Наверху мы встретились с приятелем и со Старокиевской горки, куда выходит одна из главных в городе Владимирская улица, по каскаду деревянных лестниц отправились вниз, в самое диковинное, самое булгаковское место Киева, хотя писатель к нему отношения не имеет. Как, например, не имеет отношения к самому булгаковскому зданию города - Дому с химерами на Банковой улице, напротив администрации президента Украины. Бешеная фантазия архитектора Городецкого и скульптора Саля возвела в начале XX века это серое уступчатое чудище, облепленное известной и неизвестной науке фауной. В горельефах преобладают носороги, но есть и олени, и киты, свечками задравшие хвосты в небо, и неприятные человекоподобные твари, и рыбы, и крокодилы, и жабы, свесившие лапы с крыши. Булгаков, разумеется, знал это обиталище нечисти, как знал его весь Киев. Дом с химерами мог бы стать замком Воланда, но в Москве автор талантливо поселил его в заурядную квартиру на Большой Садовой. В булгаковские времена котловина, куда мы спустились со Старокиевской горки, была обжита, здесь размещались гончарные и кожевенные мастерские, о чем напоминают окрестные названия - Гончарi, Кожум'яки. Еще в начале 70-х сюда можно было приехать за самогоном, которым в редких хибарах торговали последние подольские бандерши. Заросло русло ушедшего под землю ручья Киянец. На месте многоименная гора - Замковая, она же Фроловская, она же Киселева. Под горой - дичь.
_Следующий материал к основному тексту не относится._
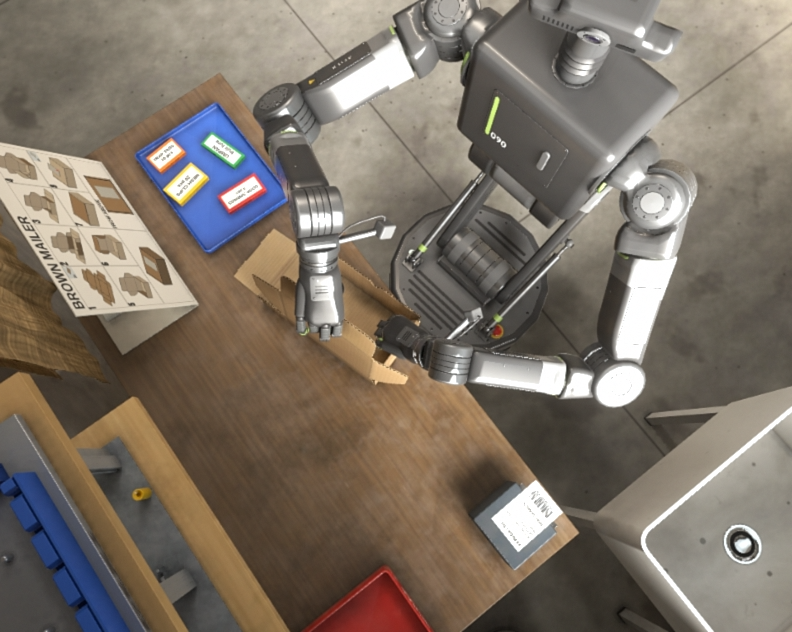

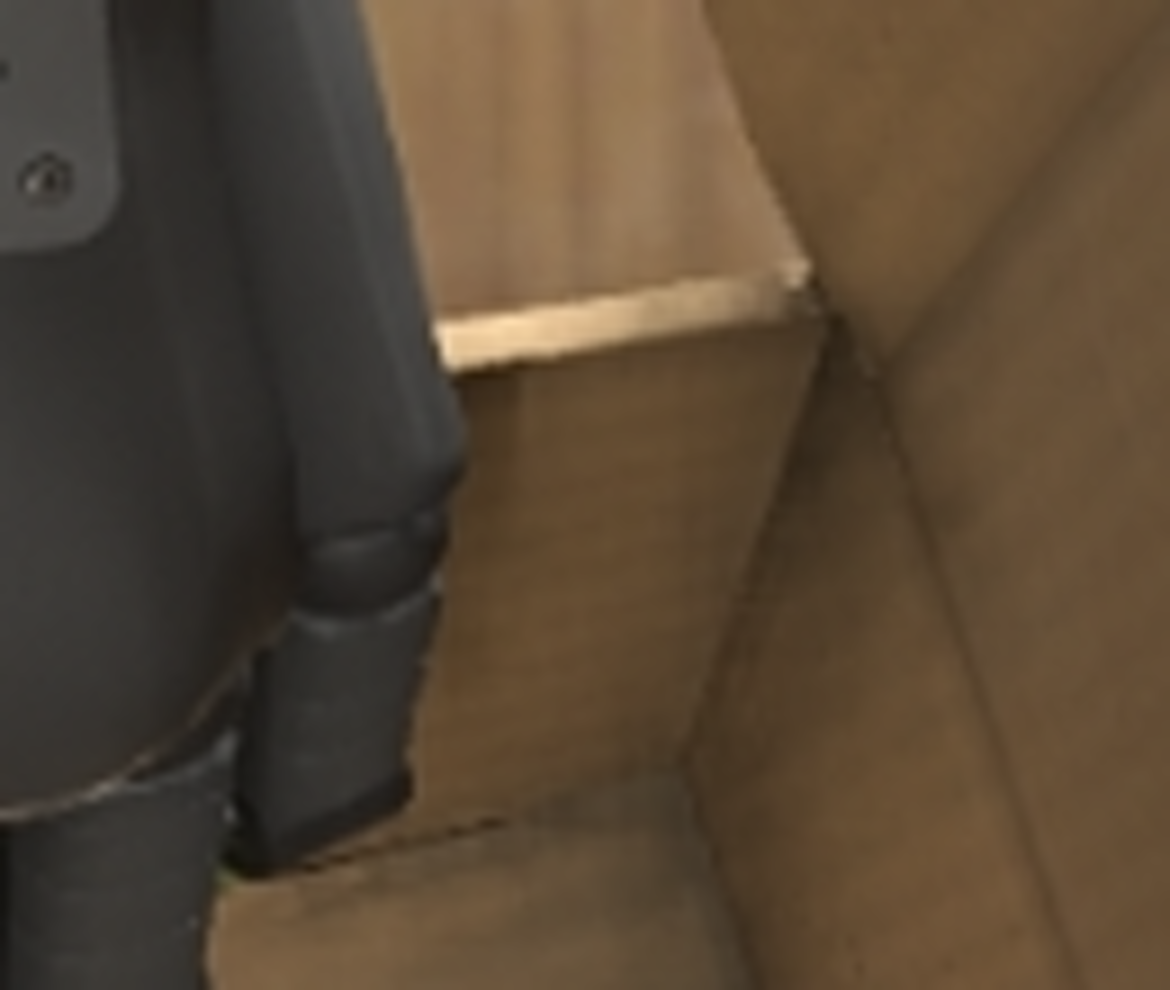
Ничего подобного нет ни в одном большом европейском городе. Глубокий широкий овраг перерезает Эдинбург, но в нем - вокзал и торговый комплекс. Тут же, в городском центре, в двух шагах от киевского "Монмартра або Гренич Вилиджа", - дремучая лесная глушь, в которой не по себе даже днем.
Это все же не лес, неуют возникает от тревожного чувств; присутствия человека невнятного, мимолетного, нелегального. Кострища, следы дешевых пикников, бледные презервативы среди желтых одуванчиков, на склонах Киселевки - дымки, вдруг глухой говор из-за листвы.